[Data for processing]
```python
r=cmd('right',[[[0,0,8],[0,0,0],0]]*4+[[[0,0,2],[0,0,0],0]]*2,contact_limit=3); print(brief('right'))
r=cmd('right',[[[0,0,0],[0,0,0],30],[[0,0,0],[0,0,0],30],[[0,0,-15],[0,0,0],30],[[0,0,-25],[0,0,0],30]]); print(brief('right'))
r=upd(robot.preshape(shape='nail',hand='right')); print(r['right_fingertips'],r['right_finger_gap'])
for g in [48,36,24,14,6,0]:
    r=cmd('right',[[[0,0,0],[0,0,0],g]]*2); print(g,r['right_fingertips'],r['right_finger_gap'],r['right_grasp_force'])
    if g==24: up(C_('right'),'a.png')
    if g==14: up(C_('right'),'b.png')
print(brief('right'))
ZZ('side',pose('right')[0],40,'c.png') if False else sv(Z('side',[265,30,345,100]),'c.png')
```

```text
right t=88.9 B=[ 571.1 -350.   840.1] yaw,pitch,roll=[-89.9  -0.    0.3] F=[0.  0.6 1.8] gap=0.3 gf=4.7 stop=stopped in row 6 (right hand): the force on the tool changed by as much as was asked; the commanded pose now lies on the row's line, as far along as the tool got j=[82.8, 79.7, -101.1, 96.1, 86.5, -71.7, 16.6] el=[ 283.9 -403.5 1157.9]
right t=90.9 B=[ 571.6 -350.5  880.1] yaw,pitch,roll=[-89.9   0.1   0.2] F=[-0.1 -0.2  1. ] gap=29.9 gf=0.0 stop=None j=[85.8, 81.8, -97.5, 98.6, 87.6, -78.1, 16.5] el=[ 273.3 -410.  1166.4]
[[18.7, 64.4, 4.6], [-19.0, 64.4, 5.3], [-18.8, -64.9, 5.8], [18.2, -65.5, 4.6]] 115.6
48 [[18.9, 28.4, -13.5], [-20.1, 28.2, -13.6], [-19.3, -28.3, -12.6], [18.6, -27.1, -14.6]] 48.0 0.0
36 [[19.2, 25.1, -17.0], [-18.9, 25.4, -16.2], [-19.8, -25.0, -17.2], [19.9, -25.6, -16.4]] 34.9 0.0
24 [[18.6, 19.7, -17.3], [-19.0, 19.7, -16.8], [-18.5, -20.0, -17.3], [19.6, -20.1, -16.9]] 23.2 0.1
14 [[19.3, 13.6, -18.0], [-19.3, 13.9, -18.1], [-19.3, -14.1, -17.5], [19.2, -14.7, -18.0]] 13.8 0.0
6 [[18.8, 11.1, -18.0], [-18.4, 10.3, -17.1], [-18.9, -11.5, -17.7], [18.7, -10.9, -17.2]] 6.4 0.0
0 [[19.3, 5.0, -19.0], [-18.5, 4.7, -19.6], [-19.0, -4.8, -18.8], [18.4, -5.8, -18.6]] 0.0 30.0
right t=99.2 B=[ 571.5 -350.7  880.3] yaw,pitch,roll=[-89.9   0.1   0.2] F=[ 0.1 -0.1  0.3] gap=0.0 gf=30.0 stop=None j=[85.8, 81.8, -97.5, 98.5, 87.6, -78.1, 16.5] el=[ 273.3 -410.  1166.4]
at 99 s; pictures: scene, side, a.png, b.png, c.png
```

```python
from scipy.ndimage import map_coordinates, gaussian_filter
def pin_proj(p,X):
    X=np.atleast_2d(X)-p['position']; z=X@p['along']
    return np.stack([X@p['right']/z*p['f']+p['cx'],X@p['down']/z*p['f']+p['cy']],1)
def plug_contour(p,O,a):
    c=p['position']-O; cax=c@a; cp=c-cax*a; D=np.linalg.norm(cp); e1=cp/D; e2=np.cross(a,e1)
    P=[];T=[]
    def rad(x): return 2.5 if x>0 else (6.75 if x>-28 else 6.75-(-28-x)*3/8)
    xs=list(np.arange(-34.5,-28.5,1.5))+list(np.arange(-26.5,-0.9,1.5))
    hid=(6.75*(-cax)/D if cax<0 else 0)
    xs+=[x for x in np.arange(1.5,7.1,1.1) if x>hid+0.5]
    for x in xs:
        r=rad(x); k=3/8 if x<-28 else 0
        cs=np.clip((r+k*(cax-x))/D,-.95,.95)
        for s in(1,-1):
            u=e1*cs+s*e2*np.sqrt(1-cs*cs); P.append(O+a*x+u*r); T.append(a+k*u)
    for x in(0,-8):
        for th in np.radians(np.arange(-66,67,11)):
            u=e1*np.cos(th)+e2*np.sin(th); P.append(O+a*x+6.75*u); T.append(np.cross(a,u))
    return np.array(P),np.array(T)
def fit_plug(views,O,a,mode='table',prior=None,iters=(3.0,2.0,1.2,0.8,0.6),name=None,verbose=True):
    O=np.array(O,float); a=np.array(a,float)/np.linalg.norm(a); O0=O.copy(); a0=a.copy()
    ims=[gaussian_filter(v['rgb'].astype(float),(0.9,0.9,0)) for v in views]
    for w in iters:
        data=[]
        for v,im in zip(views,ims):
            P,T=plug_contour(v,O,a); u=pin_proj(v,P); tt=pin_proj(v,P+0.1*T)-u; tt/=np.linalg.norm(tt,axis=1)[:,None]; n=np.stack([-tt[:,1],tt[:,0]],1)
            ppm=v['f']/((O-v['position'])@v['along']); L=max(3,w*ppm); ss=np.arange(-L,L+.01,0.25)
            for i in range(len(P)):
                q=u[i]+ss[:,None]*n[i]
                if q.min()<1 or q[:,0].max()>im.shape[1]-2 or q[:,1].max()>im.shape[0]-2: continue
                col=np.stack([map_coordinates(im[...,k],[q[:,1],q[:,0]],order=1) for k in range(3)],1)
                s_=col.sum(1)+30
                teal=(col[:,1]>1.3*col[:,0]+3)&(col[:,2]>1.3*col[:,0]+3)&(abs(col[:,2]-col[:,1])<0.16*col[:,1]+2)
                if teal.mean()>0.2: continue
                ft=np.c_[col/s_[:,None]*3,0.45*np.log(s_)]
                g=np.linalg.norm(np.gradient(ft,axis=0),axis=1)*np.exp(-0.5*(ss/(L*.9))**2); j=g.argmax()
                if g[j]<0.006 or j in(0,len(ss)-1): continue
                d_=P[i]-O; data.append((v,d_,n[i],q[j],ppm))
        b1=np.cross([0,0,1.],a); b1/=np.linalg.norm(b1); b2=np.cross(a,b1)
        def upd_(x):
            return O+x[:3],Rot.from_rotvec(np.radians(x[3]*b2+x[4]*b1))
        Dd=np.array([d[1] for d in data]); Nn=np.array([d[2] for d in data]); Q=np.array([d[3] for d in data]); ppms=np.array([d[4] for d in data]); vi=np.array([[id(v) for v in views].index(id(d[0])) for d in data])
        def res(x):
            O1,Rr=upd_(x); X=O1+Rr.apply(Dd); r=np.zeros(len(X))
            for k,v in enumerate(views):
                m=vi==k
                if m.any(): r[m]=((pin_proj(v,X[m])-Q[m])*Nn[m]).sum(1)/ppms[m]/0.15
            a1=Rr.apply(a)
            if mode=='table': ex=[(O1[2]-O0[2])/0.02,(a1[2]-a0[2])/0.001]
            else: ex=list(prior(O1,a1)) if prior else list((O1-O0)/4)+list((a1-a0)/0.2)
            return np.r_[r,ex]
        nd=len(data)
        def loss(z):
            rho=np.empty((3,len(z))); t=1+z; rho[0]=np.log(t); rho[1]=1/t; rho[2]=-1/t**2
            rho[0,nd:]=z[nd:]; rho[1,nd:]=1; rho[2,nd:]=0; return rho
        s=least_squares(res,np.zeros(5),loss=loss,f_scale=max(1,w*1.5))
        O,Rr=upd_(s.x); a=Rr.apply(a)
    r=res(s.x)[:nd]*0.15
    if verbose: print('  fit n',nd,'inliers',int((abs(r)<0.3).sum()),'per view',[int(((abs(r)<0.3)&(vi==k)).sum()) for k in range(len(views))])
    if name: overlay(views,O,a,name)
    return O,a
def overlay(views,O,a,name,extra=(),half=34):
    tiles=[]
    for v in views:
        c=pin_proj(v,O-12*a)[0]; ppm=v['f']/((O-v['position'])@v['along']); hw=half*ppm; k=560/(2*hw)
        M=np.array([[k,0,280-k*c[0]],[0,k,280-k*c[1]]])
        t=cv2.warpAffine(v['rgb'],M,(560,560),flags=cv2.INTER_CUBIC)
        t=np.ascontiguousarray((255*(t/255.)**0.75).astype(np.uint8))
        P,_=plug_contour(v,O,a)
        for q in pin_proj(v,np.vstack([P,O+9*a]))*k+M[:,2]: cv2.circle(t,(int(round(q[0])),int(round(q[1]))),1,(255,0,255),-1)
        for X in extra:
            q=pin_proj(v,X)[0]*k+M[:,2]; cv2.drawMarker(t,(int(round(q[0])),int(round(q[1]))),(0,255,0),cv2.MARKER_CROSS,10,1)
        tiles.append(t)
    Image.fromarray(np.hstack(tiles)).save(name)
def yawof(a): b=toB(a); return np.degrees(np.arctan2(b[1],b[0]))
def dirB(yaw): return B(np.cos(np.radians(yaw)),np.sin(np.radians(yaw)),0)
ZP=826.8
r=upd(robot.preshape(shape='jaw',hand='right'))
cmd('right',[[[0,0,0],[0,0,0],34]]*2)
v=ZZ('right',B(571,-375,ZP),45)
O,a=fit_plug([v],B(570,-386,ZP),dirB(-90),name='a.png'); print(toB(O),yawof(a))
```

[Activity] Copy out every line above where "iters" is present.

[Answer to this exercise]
def fit_plug(views,O,a,mode='table',prior=None,iters=(3.0,2.0,1.2,0.8,0.6),name=None,verbose=True):
    for w in iters:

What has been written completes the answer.